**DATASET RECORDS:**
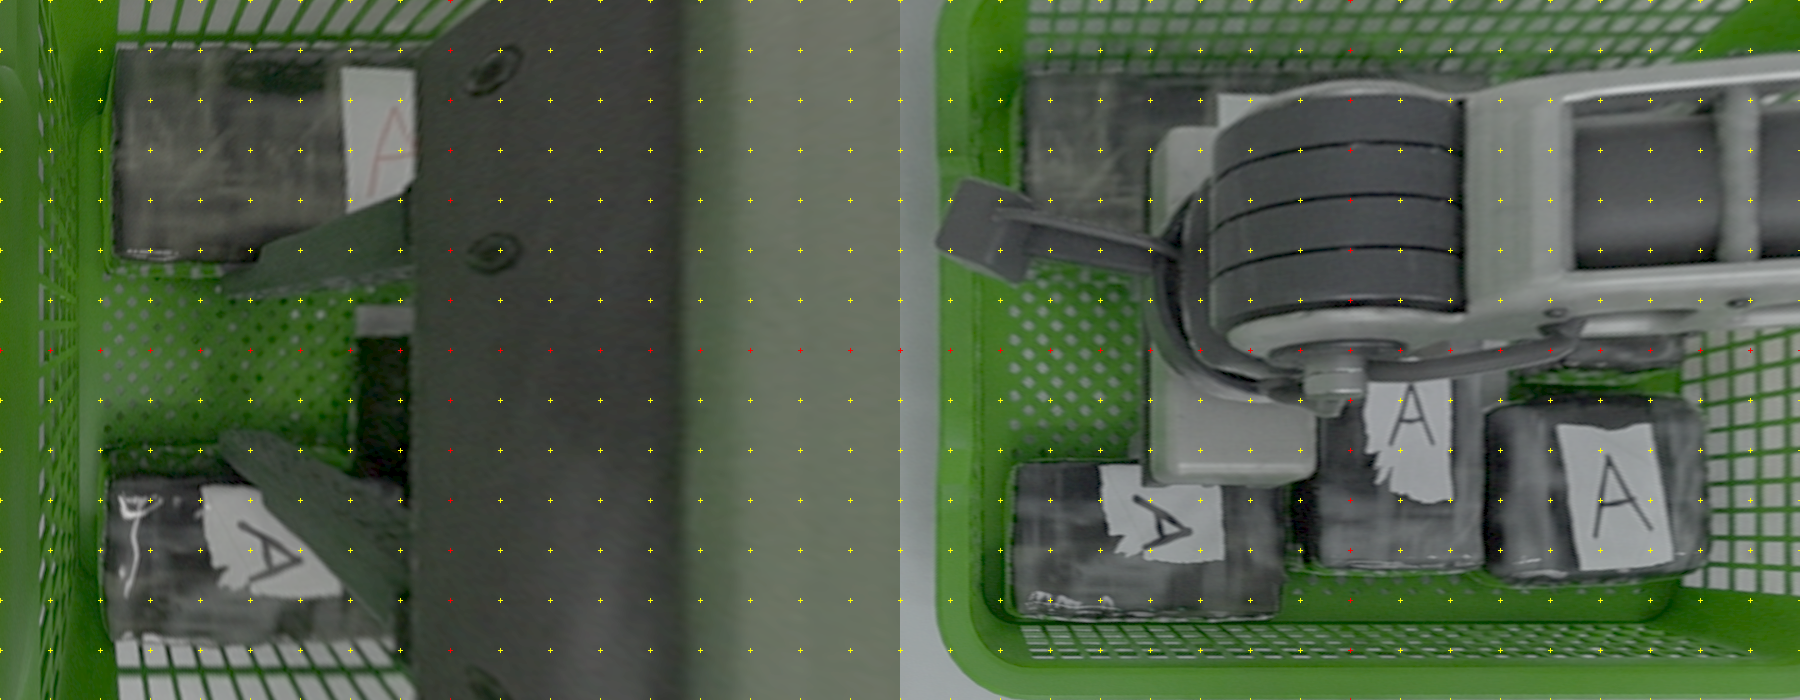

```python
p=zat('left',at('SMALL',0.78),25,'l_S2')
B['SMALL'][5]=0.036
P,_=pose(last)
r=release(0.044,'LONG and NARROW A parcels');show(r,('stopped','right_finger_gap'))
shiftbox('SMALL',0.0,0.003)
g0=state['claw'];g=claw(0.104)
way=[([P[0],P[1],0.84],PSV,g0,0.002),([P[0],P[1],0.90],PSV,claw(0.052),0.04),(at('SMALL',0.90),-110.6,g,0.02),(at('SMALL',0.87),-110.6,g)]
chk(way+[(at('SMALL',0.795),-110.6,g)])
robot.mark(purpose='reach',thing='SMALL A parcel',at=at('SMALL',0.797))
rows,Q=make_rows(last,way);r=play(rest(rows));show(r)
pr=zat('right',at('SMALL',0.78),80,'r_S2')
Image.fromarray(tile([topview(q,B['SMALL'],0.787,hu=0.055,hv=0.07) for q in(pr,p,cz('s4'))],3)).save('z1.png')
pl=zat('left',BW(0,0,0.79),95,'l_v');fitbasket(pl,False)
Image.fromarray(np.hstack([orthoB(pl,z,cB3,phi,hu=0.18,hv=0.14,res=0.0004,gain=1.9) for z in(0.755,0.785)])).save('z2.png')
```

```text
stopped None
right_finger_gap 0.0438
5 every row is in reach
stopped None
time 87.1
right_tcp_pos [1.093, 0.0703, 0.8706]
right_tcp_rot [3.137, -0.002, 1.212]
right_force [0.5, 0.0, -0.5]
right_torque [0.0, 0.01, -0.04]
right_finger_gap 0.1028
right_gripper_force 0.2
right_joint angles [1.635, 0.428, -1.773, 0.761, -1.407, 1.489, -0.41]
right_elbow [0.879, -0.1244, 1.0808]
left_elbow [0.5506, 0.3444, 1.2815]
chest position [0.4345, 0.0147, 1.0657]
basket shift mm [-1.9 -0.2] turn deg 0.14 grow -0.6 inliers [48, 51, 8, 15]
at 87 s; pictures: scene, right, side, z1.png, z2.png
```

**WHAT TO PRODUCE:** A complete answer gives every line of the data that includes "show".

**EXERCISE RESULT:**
r=release(0.044,'LONG and NARROW A parcels');show(r,('stopped','right_finger_gap'))
rows,Q=make_rows(last,way);r=play(rest(rows));show(r)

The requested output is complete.